Chapter 30: The Fallout

The air tasted of burnt plastic and victory. Ksenia was dragging Sineus by the collar of his maintenance uniform, his boots scuffing uselessly on the polymer floor. He was a dead weight, a puppet with its strings cut. A thin line of blood, black in the flashing emergency lights, traced a path from his nose to his chin. His eyes were open but saw nothing. Not this corridor, anyway. He was still somewhere else, in the place where he had shoved a splinter of glass into the world’s eye.

Zora’s shoulder was a bonfire. Every beat of her heart sent a fresh wave of fire down her arm. She ignored it. Pain was a signal, and she had more important signals to process. The wail of the alarm was dying, replaced by a deeper, structural groan. The Chorus Spire was tearing itself apart from the inside. They had maybe two minutes.

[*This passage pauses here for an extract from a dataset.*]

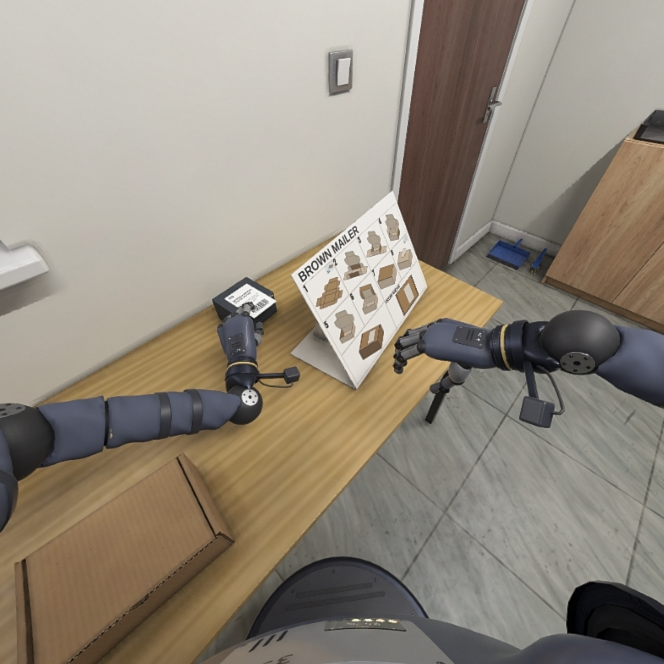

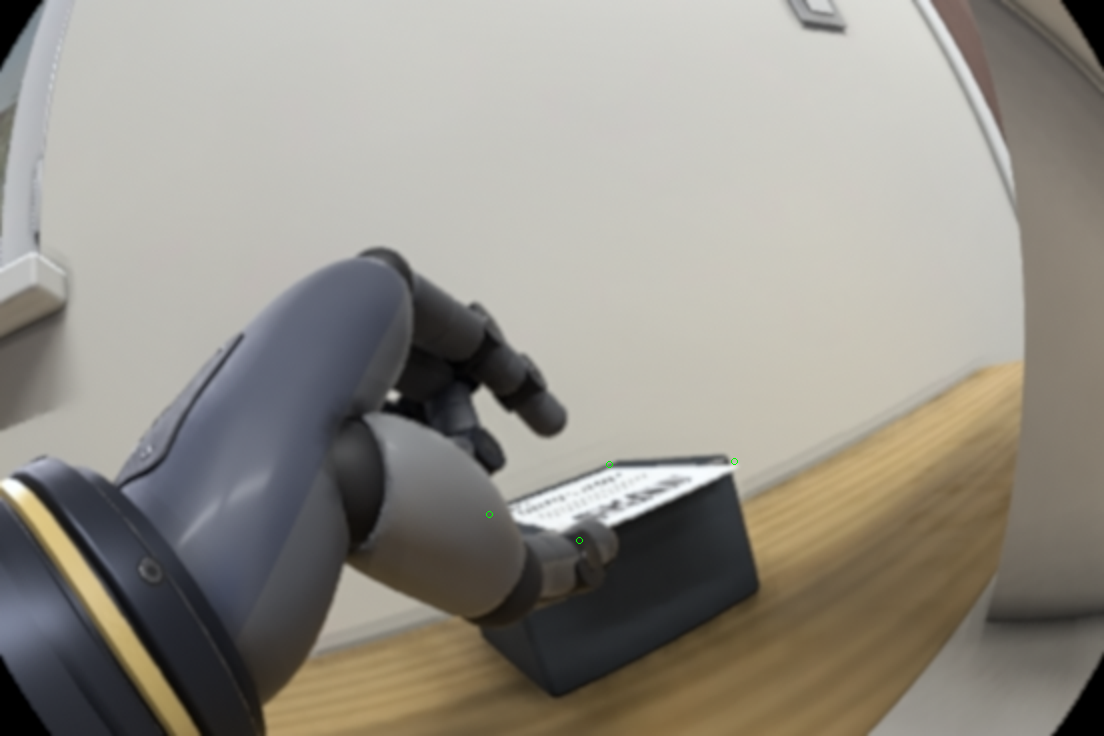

— Stairs are a death trap, — Ksenia grunted, her voice tight with effort. She was all logic, even now. — They’ll be filled with panicked staff. We need a service route.

Zora scanned the corridor. The signs were all in Ministry-approved pictograms, designed for a populace that no longer needed to read complex words. A stylized figure running from a stylized fire. A stylized figure descending in a box. Useless. Her eyes caught something else. A panel with no pictogram at all. Just a simple, metal door, its indicator light dark. It was a service lift, one not on the public schematics. Its safety protocols would have been fried in the system crash. A coffin or a chariot. A fifty-fifty chance.

"There," Zora said, her voice a raw rasp.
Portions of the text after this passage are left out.